我试图将我的MATLAB程序转换为Julia。该程序的一个关键特性是使用MATLAB中的griddedInterpolant函数。我找到了Julia替换(Interpolations.jl),我在二维情况下做了一个简单的测试,以确保我理解它是如何工作的。这个特殊的程序虽然使用了4-D阵列,但我似乎无法弄清楚如何使用超过2维的Interpolations.jl方法。
MATLAB行为的一个非常简单的例子。请注意,这是一个简单的例子,因为V是平坦的,但你明白了。

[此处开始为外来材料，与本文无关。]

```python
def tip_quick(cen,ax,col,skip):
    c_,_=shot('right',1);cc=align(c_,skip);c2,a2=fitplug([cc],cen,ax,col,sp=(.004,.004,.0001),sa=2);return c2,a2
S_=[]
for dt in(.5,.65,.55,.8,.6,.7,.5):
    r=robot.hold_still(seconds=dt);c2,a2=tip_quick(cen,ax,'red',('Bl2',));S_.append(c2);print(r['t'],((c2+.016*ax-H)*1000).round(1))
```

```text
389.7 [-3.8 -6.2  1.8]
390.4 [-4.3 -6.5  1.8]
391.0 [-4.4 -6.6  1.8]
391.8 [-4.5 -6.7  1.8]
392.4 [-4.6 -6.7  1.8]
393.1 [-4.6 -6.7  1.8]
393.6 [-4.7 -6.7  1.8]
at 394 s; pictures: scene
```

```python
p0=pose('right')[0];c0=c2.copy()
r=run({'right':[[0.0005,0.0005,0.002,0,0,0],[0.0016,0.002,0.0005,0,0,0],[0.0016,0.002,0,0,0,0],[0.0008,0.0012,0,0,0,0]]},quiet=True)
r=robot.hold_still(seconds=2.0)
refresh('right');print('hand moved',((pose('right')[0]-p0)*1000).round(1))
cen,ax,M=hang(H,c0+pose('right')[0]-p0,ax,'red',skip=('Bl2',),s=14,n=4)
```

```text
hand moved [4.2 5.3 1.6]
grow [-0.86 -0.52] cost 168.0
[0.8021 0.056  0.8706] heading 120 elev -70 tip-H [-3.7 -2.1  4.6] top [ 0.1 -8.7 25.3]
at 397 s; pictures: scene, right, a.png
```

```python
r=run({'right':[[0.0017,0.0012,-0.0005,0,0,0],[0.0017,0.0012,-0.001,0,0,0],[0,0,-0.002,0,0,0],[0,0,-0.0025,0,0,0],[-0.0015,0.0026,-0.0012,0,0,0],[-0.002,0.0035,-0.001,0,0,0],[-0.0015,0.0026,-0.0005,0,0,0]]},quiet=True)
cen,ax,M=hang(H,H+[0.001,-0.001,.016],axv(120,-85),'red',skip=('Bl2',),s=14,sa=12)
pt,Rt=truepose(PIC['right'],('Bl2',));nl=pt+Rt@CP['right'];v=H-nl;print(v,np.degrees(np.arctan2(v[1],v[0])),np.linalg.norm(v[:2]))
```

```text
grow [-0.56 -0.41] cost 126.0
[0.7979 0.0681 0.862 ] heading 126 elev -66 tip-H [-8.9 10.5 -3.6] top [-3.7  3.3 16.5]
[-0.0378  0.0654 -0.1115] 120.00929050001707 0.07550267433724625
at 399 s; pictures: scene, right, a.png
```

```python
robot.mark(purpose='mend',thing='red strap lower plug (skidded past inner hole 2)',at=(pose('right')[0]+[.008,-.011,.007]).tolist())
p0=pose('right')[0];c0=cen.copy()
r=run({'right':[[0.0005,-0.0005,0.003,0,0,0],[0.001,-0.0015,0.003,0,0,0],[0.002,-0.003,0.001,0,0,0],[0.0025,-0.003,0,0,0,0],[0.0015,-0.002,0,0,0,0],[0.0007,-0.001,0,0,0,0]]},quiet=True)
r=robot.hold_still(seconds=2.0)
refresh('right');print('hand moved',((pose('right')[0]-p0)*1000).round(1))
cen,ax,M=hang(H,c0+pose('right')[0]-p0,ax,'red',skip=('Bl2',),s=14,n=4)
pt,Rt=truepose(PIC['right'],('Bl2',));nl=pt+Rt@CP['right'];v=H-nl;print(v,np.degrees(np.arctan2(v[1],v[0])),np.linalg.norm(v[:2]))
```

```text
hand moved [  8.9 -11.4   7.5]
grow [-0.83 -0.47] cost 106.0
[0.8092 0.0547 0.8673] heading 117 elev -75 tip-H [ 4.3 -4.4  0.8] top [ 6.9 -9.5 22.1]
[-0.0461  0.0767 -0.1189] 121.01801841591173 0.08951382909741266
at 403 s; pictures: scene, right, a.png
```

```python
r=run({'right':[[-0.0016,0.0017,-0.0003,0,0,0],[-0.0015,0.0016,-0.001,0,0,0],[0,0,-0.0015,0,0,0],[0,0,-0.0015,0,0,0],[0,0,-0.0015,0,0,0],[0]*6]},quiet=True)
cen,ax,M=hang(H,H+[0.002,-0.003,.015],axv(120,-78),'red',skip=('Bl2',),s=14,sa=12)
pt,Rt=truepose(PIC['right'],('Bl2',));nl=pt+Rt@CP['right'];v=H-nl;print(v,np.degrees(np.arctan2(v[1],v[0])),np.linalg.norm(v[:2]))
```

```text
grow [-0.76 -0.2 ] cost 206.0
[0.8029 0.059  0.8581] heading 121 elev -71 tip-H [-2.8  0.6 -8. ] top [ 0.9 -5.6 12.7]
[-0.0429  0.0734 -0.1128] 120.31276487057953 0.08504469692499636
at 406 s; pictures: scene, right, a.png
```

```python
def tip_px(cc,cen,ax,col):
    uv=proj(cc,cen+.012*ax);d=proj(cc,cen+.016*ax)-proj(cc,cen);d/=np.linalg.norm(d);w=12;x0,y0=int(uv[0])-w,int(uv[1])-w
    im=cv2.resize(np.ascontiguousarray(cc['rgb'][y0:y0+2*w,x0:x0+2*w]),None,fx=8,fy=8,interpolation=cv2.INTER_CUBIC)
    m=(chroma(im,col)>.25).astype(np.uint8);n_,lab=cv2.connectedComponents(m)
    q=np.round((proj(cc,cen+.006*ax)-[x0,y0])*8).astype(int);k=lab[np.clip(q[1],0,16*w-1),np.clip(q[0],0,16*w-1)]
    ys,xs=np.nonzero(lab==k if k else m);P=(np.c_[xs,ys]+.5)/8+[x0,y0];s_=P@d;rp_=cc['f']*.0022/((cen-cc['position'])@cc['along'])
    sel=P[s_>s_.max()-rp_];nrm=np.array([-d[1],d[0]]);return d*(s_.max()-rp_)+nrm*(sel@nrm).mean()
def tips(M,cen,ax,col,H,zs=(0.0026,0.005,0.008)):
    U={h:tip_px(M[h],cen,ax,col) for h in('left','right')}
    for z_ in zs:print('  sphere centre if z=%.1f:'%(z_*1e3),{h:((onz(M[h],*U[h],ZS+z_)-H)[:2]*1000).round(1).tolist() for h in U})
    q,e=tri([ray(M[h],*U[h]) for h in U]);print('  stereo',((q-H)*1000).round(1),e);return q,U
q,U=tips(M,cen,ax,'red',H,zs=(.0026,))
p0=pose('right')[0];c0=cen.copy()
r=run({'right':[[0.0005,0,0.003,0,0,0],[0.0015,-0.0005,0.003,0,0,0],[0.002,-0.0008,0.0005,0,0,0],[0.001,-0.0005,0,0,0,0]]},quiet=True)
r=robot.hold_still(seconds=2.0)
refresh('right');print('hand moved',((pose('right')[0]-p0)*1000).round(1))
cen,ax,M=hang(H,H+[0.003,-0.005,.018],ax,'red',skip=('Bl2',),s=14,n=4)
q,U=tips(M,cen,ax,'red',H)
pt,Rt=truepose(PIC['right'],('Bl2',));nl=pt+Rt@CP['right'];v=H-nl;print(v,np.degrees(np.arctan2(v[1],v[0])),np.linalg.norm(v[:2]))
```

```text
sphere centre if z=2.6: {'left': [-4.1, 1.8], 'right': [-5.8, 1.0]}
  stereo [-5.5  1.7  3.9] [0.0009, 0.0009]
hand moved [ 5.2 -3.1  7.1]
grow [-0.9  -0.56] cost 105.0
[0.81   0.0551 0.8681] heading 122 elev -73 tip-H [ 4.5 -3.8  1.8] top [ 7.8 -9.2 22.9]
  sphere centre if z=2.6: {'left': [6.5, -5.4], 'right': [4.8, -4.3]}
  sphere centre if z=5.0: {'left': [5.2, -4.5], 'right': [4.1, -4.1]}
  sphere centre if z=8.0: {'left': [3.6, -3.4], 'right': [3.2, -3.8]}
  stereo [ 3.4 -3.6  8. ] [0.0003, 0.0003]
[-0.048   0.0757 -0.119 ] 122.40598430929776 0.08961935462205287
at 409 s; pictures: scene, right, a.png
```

我的计划将在循环中更改V,kp1gv和kp2gv的值。
nK_1 = 50;
nK_2 = 50;
nKP_1 = 10;
nKP_2 = 10;
K1 = linspace(0,100,nK_1);
K2 = linspace(0,100,nK_2);
KP1 = linspace(0,100,nKP_1);
KP2 = linspace(0,100,nKP_1);
nX = 3;
nY = 3;
X = [0.9,1,1.1];
Y = [0.95,1,1.05];
[k1gv,k2gv,xgv,ygv] = ndgrid(K1,K2,X,Y); % creates grid vectors
V = ones(nK_1,nK_2,nX,nY); % value func to be interpolated
Fit = griddedInterpolant(k1gv,k2gv,xgv,ygv,V,'linear'); % fitted val fun
[kp1gv,kp2gv,xpgv,ypgv,kk1,kk2] = ndgrid(KP1,KP2,X,Y,K1,K2);
Fitted = Fit(kp1gv,kp2gv,xpgv,ypgv);
我正在寻找的是在Julia中复制它,或者完全像在MATLAB中一样,或者通过重写它来更快。这是我现在的尝试:
nK_1 = 50
nK_2 = 50
nKP_1 = 10
nKP_2 = 10
K1 = linspace(0,100,nK_1)
K2 = linspace(0,100,nK_2)
KP1 = linspace(0,100,nKP_1)
KP2 = linspace(0,100,nKP_1)
nX = 3
nY = 3
X = [0.9,1,1.1]
Y = [0.95,1,1.05]
V = ones(nK_1,nK_2,nX,nY)
# using the more compact notation here, would be similar to
# griddedInterpolant({K1,K2,X,Y},V,'linear') -- no issues with this fit
Fit = interpolate((K1,K2,X,Y),V,Gridded(Linear()))
# this is how I'm getting ndgrid functionality
KP1gv = Float64[i for i in KP1, j in KP2, x in X, y in Y, a in K1, b in K2]
KP2gv = Float64[j for i in KP1, j in KP2, x in X, y in Y, a in K1, b in K2]
Xgv = Float64[x for i in KP1, j in KP2, x in X, y in Y, a in K1, b in K2]
Ygv = Float64[y for i in KP1, j in KP2, x in X, y in Y, a in K1, b in K2]
# what I want to work
Fitted = Fit[KP1gv,KP2gv,Xgv,Ygv]
我已经阅读了有关Interpolations.jl的文档,我知道这应该是可行的,我似乎无法让它发挥作用。
答案 0 :(得分:1)
不是构造所有那些ndgrid坐标数组,而是执行此操作:
fitted = [Fit[i,j,k,l] for i in KP1, j in KP2, k in X, l in Y]
但有几个提示:
这似乎没有详细记录,但Gridded是针对您有矩形网格但间距可能不规则的情况而设计的。如果是常规间距,您可以使用
itp = interpolate(V,Linear(),OnGrid()) sitp = scale(itp,K1,K2,x,y)
其中x和y也是linspace个对象。